The time finally came to go to the school bookstore and get all of my books for the semester. I put it off longer than originally planned, and I think it's because I just felt weird. It's been 10 years since I had a class on this campus, and I just *knew* that the second I went back I'd feel like the old lady... surrounded by 18 year olds. That was me once, fresh out of high school and fully aware that there were plenty of non-traditional students in my classes, but still a little taken aback when I saw one of them sitting in the same seats as myself. I don't want those reactions.
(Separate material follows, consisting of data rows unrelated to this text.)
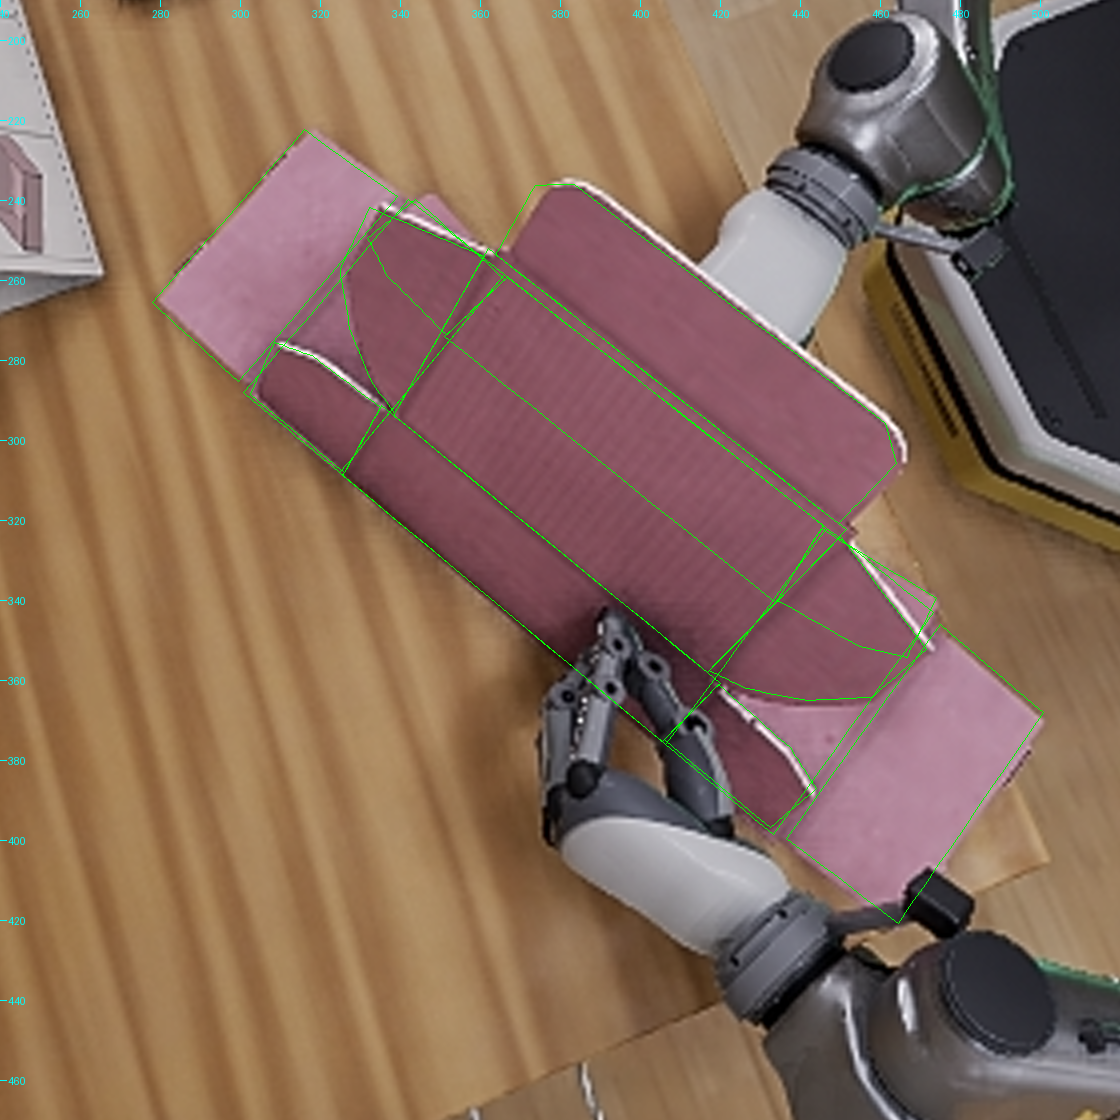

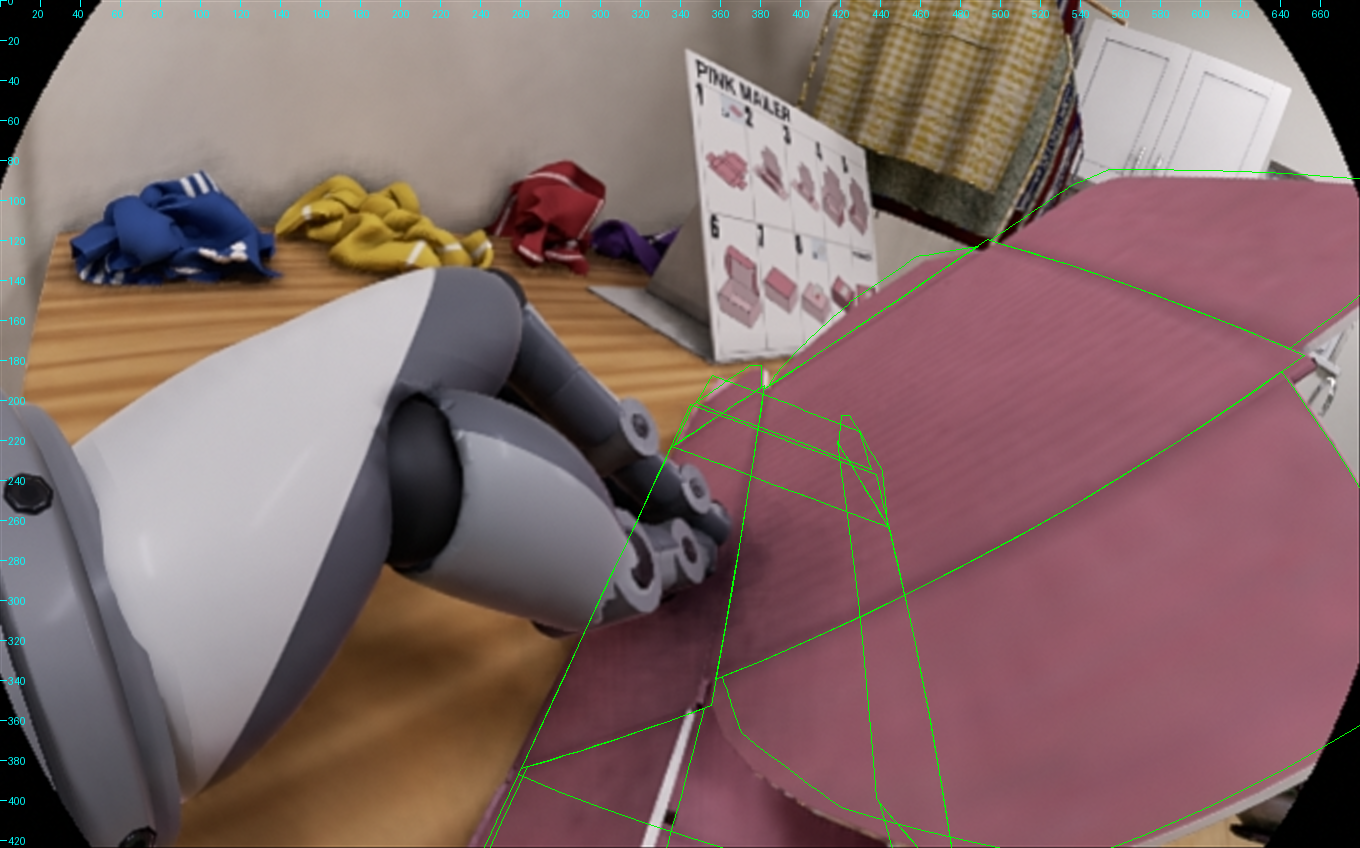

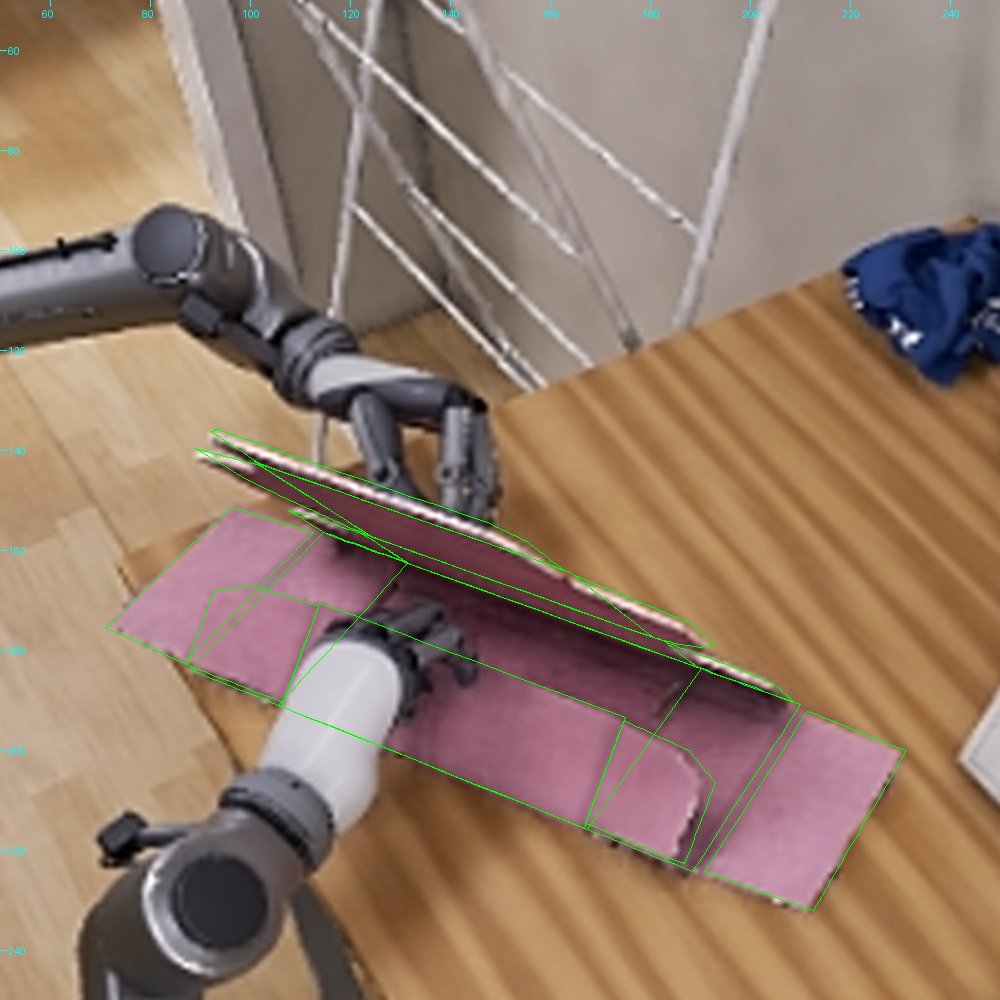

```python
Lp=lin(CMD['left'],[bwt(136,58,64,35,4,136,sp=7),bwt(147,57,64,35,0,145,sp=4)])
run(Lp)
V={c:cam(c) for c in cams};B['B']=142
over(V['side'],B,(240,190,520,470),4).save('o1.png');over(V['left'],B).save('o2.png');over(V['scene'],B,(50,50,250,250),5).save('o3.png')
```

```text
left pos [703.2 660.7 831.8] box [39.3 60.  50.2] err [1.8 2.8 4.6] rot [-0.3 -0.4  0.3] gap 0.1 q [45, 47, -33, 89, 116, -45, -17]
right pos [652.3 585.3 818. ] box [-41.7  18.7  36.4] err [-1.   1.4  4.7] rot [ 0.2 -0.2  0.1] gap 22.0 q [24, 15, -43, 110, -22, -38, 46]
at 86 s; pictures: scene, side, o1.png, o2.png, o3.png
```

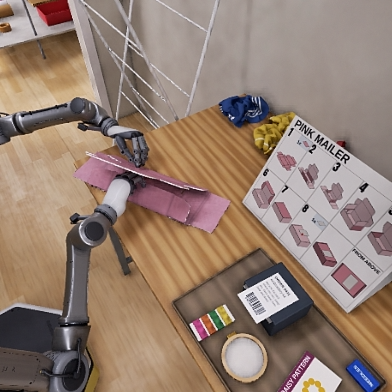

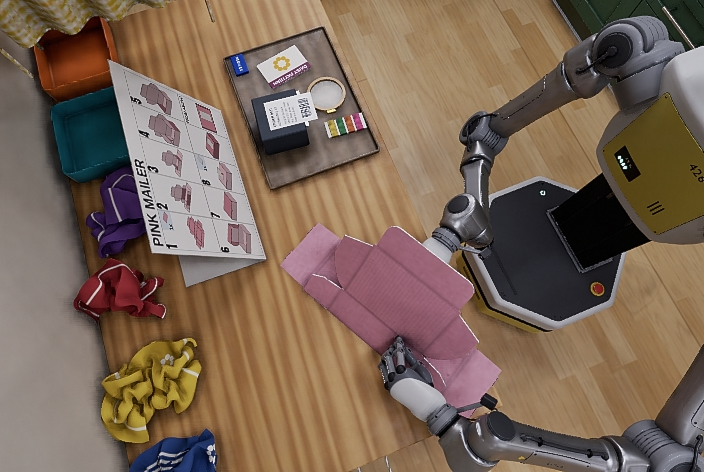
Lucky for me, most people think I'm a little younger than I actually am. I definitely don't pass for 18, but I'm frequently told I look 25 or 26. One person even guessed 23. I'm none of the above, but any of those are better than the reality of the terrible number I actually bear. I'll try to look extra young tomorrow, since it's the first day and all.
Anyway, back to the books. As I walked toward the building with the bookstore, I passed quite a few people who were also buying books. Most of them were older than me, which immediately put me at ease. I saw them for a reason; they were put there to make me shut up about the old lady thing. I was greeted at the bookstore door by a bunch of young work study students who just wanted me to "get my shit and get out", but I didn't mind. The girl took my schedule and quickly ran around pointing at the books I'd need. Glad she was there.
After all that, I wandered on my own. As I looked at all of the backpacks and supplies and SFCC clothing, it all came rushing back....
Suddenly I wanted a sweatshirt with the dorky college name sprawled across it, a pair of sweatpants (because who doesn't show up to class in those some days?), a lanyard for my keys, and a new backpack. I didn't get most of those (only the backpack because I really, really needed one) but it made me realize that I was fully immersing myself in the experience. This was the stuff I completely ignored the last time I was here because I was too angry at the school to enjoy it.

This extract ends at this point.